Hepatitis is actually a number of diseases, each with its own distinct symptoms and causes which mainly seem to target the liver. The classifications of hepatitis are Hepatitis A, B, C, D and E. The symptoms range, but the most common are sudden evidence of substantial weight loss, internal issues (e.g., vomiting, diarrhea, nausea), rashes, stomach pains and a temporary illness that strongly resembles a cold or the flu. Jaundice is another common symptom.

Causes of Hepatitis

The possible causes of hepatitis are different for each particular variation. Hepatitis A, for example, has been traced to the ingestion of human waste, i.e. fecal matter, usually via contaminated food or water. Hepatitis A can also be transmitted through physical contact (and not just sexual contact).

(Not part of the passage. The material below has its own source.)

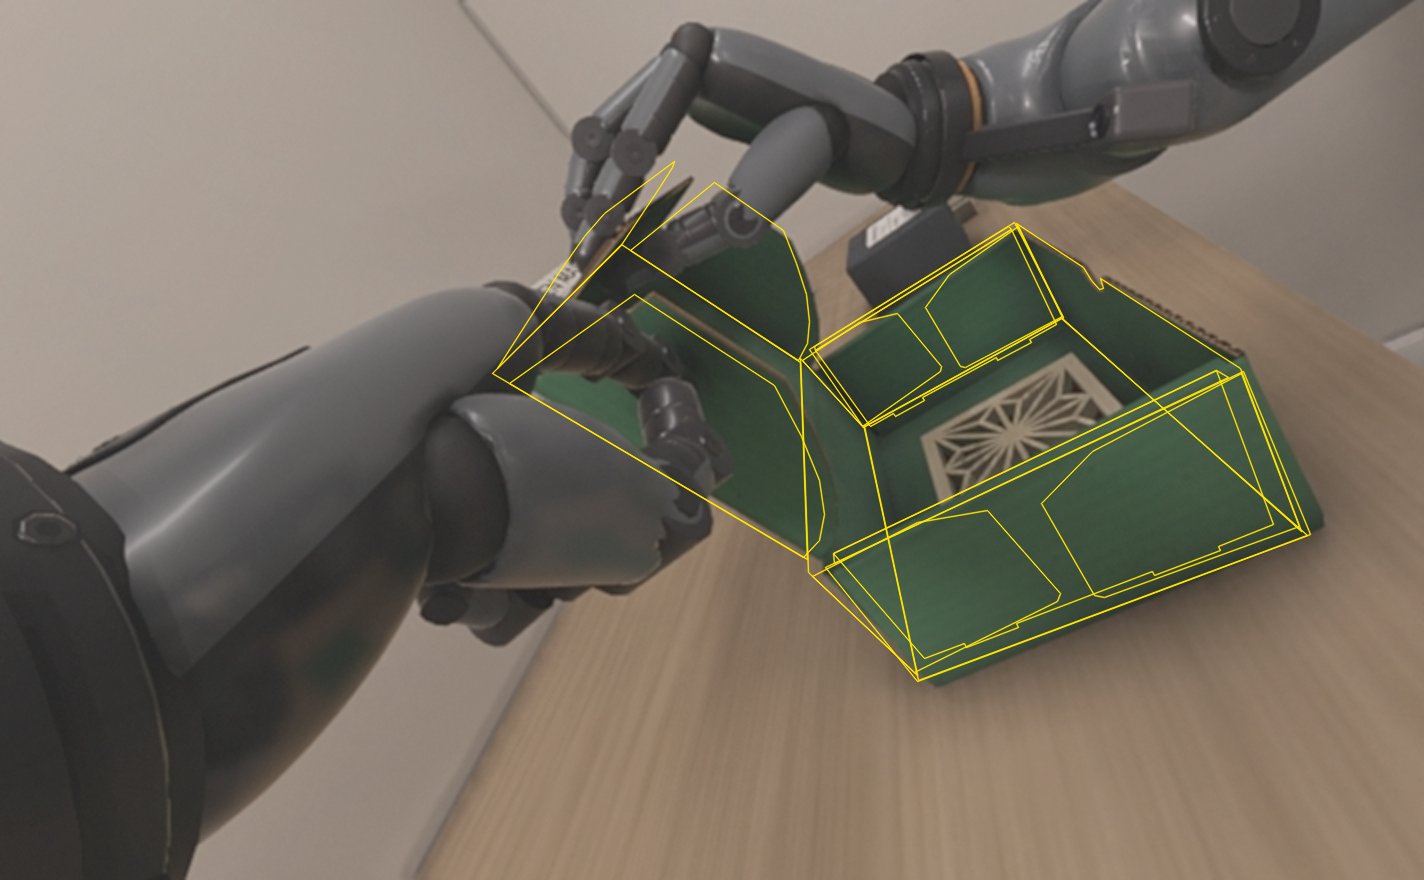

Hepatitis B and C are transferred via the blood or body fluids containing blood. Transmission can occur through the sharing of infected needles, from a mother to a newborn child at birth and via unprotected sex, among other things.

Is Hepatitis Life Threatening?

Hepatitis can be a life-threatening illness, but not in every form. For example, Hepatitis C, one of the more feared variations, can possibly result in many issues that may be fatal. Hepatitis C has been known to lead to liver cancer, as well as cirrhosis of the liver. On the other hand, Hepatitis A is not only not life threatening, but in most cases, it is curable within a few short weeks.

What is the Treatment for Hepatitis?

Hepatitis treatment also depends upon the variation. Each version has its own treatment, depending upon the severity of the case in question. Regardless of which version an individual might contract, the earlier that one seeks medical attention, the more effective the treatment and the long-term effects of said treatment will be.

Is there a Vaccine for Hepatitis?

Hepatitis A and Hepatitis B both have vaccinations. These are generally required for school children in most Western countries at a very early age. There are some countries, however, that do not require or offer Hepatitis vaccinations in any form. Most countries will, however, require proof of vaccination before admitting visitors or tourists. For Hepatitis C, Hepatitis D and Hepatitis E, there are no current vaccinations available. Fortunately, the FDA is currently testing potential vaccinations for these variations.